We thought we would have decades to prepare for Max's college and to prepare for our retirement. There are a lot of out-of- pocket expenses. There are travel expenses, and there's time away from work. It just goes on and on every time we turn around. Thankfully, we've been able to manage financially. I have concern down the road. This is a lifelong disease for me. Right now, I'm at a cycle where it seems to be coming back every two to three years. Thankfully, every two to three years, there's a great new treatment available for me. But as we do that, I'm still facing the issues of life that everybody faces. My earning potential is a big question mark down the road. My ability to continue working full-time and be there for my family is also a question.
People have to hear stories like mine. They have to hear that you might get cancer. But you can get through it. I did; you can too. I started a Web site to try and tell people that. I bike across the country to tell people that. Every place I go, there's somebody else starting down the road, and there were people like that for me, helping me, telling me that there's a great life ahead, and you can get through this. Now I want to tell everybody I can, tell our leaders that there can be a better world for people as you get through this. But it's a long road, and it takes a community. It takes everybody getting involved. There are going to be the employment issues, insurance issues, long-term care issues, and fears of recurrence. And it doesn't just get dealt with by the oncologists. There are so many people that need to get involved, and I want to make sure that people understand that we have a long way to go to really beat this disease.

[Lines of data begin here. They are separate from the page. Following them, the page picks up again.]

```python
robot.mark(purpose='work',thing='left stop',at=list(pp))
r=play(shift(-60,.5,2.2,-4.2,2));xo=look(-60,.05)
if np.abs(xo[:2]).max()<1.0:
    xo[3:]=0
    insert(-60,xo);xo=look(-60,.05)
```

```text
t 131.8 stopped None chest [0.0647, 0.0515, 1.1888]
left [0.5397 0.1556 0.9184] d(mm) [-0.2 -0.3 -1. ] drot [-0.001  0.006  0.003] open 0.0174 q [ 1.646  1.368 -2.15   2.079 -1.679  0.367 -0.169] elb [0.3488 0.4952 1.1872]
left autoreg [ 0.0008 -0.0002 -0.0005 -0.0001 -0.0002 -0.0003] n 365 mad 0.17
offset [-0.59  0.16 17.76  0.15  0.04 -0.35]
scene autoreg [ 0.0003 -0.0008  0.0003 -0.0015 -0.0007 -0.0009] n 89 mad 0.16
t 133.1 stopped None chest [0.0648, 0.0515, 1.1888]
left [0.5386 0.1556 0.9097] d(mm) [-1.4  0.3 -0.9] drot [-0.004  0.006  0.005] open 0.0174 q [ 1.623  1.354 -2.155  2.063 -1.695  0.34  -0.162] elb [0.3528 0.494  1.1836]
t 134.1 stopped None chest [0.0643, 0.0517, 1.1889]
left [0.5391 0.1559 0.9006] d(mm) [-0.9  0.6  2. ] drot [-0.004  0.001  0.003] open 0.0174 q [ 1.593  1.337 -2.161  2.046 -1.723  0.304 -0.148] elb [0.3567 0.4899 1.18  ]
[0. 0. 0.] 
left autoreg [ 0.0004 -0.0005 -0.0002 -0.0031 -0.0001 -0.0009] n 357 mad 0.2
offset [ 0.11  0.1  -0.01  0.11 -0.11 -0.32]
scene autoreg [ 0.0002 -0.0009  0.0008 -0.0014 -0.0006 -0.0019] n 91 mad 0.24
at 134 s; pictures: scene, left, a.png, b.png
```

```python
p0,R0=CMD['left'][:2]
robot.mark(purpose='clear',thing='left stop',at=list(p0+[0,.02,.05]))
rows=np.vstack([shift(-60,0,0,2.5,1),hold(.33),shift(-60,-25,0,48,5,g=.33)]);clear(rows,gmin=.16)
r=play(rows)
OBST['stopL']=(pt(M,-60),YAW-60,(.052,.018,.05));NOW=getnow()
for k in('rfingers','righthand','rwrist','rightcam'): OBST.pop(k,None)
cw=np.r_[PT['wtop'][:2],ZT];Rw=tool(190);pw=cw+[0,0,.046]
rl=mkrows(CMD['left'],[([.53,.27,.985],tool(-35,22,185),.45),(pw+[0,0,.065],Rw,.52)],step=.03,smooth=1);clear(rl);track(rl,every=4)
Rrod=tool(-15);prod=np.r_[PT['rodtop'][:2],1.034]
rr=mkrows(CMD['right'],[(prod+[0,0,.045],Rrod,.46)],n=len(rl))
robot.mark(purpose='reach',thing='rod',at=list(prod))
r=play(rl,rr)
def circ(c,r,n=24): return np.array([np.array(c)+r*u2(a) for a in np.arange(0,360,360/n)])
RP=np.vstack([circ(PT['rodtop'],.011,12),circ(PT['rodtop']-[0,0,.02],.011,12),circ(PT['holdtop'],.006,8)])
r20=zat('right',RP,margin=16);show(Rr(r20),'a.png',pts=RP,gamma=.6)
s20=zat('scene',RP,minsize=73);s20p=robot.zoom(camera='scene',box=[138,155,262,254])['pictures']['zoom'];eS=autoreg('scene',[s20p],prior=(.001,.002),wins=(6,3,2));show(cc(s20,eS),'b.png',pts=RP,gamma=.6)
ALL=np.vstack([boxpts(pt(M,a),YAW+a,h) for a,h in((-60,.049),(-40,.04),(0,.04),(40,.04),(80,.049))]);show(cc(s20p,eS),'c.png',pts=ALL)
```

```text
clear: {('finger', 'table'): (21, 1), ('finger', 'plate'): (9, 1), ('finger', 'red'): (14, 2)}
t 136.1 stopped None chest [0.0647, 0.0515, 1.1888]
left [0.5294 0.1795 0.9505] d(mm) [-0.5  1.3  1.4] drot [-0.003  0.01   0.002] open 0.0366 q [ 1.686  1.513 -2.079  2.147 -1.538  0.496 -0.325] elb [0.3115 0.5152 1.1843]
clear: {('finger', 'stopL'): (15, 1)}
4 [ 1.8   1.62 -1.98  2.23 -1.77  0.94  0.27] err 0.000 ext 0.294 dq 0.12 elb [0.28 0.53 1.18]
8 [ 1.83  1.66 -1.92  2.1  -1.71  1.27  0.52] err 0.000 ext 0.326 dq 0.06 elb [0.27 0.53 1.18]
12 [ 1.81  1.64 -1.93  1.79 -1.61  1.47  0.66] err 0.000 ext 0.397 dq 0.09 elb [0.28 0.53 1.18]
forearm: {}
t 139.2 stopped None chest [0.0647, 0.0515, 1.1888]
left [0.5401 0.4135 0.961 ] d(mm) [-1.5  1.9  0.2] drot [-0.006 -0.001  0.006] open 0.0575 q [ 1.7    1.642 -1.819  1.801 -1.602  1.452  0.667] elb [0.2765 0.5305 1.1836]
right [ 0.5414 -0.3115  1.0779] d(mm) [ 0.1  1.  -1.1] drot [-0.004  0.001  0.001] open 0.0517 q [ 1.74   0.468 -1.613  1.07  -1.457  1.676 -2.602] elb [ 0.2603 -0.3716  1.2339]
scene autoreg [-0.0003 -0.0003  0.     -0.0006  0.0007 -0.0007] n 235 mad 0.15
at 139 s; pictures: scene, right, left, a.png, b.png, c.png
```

I'm delighted to be here. I'll tell my story to anybody. Lance was a shining example for me that you can get through this. I remember Lance's quote, "I have taken nothing for granted now. I only have good days and great days." There are so many people that came out of everywhere to support me when I got started to say, "I've been there. I'm beyond it. You can get there." I want to be that person for someone just starting out now.
Livestrong means keep your dreams. Go for it. It means cancer limits you only if you let it. You can have a great life after cancer.
My name is Jim Owens, and I'm a seven-year brain tumor survivor.